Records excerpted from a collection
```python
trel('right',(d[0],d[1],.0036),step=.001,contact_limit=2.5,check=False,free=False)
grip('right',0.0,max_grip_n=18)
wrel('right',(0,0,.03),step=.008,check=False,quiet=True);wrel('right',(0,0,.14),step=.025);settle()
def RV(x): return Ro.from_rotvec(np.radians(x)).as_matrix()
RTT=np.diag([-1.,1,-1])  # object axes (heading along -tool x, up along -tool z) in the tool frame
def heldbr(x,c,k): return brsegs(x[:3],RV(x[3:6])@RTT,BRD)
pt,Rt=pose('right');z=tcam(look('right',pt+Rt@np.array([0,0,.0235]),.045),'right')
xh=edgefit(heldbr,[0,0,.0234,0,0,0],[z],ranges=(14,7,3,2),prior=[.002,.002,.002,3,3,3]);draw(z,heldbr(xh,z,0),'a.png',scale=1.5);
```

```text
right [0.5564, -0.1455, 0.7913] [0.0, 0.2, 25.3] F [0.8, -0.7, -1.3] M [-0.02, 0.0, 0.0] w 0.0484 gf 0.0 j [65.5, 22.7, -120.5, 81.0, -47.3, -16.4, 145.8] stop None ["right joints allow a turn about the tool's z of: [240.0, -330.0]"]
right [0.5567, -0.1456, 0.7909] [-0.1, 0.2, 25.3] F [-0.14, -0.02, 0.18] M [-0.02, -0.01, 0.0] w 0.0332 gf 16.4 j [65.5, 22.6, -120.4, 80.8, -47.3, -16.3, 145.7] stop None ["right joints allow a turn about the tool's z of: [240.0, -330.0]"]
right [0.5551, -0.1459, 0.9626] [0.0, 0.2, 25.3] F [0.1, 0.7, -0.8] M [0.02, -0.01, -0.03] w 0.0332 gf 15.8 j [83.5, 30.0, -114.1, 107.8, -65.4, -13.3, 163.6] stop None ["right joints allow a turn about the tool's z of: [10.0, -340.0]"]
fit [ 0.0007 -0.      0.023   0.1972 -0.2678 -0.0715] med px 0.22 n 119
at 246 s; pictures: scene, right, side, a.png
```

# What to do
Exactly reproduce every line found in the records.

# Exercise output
```python
trel('right',(d[0],d[1],.0036),step=.001,contact_limit=2.5,check=False,free=False)
grip('right',0.0,max_grip_n=18)
wrel('right',(0,0,.03),step=.008,check=False,quiet=True);wrel('right',(0,0,.14),step=.025);settle()
def RV(x): return Ro.from_rotvec(np.radians(x)).as_matrix()
RTT=np.diag([-1.,1,-1])  # object axes (heading along -tool x, up along -tool z) in the tool frame
def heldbr(x,c,k): return brsegs(x[:3],RV(x[3:6])@RTT,BRD)
pt,Rt=pose('right');z=tcam(look('right',pt+Rt@np.array([0,0,.0235]),.045),'right')
xh=edgefit(heldbr,[0,0,.0234,0,0,0],[z],ranges=(14,7,3,2),prior=[.002,.002,.002,3,3,3]);draw(z,heldbr(xh,z,0),'a.png',scale=1.5);
```

```text
right [0.5564, -0.1455, 0.7913] [0.0, 0.2, 25.3] F [0.8, -0.7, -1.3] M [-0.02, 0.0, 0.0] w 0.0484 gf 0.0 j [65.5, 22.7, -120.5, 81.0, -47.3, -16.4, 145.8] stop None ["right joints allow a turn about the tool's z of: [240.0, -330.0]"]
right [0.5567, -0.1456, 0.7909] [-0.1, 0.2, 25.3] F [-0.14, -0.02, 0.18] M [-0.02, -0.01, 0.0] w 0.0332 gf 16.4 j [65.5, 22.6, -120.4, 80.8, -47.3, -16.3, 145.7] stop None ["right joints allow a turn about the tool's z of: [240.0, -330.0]"]
right [0.5551, -0.1459, 0.9626] [0.0, 0.2, 25.3] F [0.1, 0.7, -0.8] M [0.02, -0.01, -0.03] w 0.0332 gf 15.8 j [83.5, 30.0, -114.1, 107.8, -65.4, -13.3, 163.6] stop None ["right joints allow a turn about the tool's z of: [10.0, -340.0]"]
fit [ 0.0007 -0.      0.023   0.1972 -0.2678 -0.0715] med px 0.22 n 119
at 246 s; pictures: scene, right, side, a.png
```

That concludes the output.